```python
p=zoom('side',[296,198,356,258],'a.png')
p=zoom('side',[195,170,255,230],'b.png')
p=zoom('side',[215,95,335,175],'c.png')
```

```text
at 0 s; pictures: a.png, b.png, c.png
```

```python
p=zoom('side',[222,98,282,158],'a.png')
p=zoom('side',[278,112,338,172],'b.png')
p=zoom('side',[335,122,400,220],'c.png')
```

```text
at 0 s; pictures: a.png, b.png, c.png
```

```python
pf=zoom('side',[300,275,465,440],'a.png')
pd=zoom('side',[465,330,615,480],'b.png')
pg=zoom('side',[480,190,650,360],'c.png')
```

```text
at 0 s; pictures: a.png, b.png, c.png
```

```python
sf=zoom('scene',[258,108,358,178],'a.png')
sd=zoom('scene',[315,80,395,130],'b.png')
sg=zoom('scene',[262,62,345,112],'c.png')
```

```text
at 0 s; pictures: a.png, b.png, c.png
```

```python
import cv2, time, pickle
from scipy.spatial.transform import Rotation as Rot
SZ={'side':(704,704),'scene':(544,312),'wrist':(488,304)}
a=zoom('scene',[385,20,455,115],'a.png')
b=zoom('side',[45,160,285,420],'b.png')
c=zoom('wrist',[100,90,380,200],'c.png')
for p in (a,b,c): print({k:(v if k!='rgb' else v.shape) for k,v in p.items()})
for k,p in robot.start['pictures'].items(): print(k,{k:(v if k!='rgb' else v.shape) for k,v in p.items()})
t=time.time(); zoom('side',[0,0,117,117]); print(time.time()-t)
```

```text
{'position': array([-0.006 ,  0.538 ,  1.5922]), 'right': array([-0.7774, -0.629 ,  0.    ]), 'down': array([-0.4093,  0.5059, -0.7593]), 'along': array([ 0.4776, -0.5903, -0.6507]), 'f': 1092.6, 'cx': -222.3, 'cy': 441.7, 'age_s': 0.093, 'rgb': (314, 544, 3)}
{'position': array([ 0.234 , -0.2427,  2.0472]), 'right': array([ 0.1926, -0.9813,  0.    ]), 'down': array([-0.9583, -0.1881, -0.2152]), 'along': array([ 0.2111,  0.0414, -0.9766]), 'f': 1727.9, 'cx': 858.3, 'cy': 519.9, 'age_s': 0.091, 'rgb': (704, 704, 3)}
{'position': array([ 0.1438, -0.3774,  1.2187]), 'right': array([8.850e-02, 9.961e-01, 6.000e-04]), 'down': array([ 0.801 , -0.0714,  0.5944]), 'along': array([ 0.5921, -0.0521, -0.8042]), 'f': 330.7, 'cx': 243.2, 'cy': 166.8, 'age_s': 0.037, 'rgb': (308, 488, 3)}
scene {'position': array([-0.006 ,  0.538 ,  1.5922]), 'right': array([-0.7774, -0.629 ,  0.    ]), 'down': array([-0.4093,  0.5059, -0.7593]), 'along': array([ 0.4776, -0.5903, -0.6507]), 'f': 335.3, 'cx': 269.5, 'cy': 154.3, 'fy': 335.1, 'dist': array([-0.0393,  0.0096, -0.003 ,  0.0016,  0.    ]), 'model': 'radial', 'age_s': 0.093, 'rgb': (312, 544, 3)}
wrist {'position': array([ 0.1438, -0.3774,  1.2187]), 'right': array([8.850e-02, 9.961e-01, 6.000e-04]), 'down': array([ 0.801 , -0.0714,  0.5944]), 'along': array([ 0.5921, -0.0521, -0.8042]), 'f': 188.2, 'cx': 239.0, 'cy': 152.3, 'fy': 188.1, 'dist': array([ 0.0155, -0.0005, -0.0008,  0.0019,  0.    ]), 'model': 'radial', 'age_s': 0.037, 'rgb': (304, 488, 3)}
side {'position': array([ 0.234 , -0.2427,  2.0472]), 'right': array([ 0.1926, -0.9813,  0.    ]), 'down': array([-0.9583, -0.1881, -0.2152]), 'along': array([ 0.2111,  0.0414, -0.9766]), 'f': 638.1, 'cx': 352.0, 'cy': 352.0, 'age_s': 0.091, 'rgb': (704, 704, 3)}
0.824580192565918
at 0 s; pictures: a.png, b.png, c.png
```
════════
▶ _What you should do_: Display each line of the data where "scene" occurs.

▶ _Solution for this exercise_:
sf=zoom('scene',[258,108,358,178],'a.png')
sd=zoom('scene',[315,80,395,130],'b.png')
sg=zoom('scene',[262,62,345,112],'c.png')
SZ={'side':(704,704),'scene':(544,312),'wrist':(488,304)}
a=zoom('scene',[385,20,455,115],'a.png')
scene {'position': array([-0.006 ,  0.538 ,  1.5922]), 'right': array([-0.7774, -0.629 ,  0.    ]), 'down': array([-0.4093,  0.5059, -0.7593]), 'along': array([ 0.4776, -0.5903, -0.6507]), 'f': 335.3, 'cx': 269.5, 'cy': 154.3, 'fy': 335.1, 'dist': array([-0.0393,  0.0096, -0.003 ,  0.0016,  0.    ]), 'model': 'radial', 'age_s': 0.093, 'rgb': (312, 544, 3)}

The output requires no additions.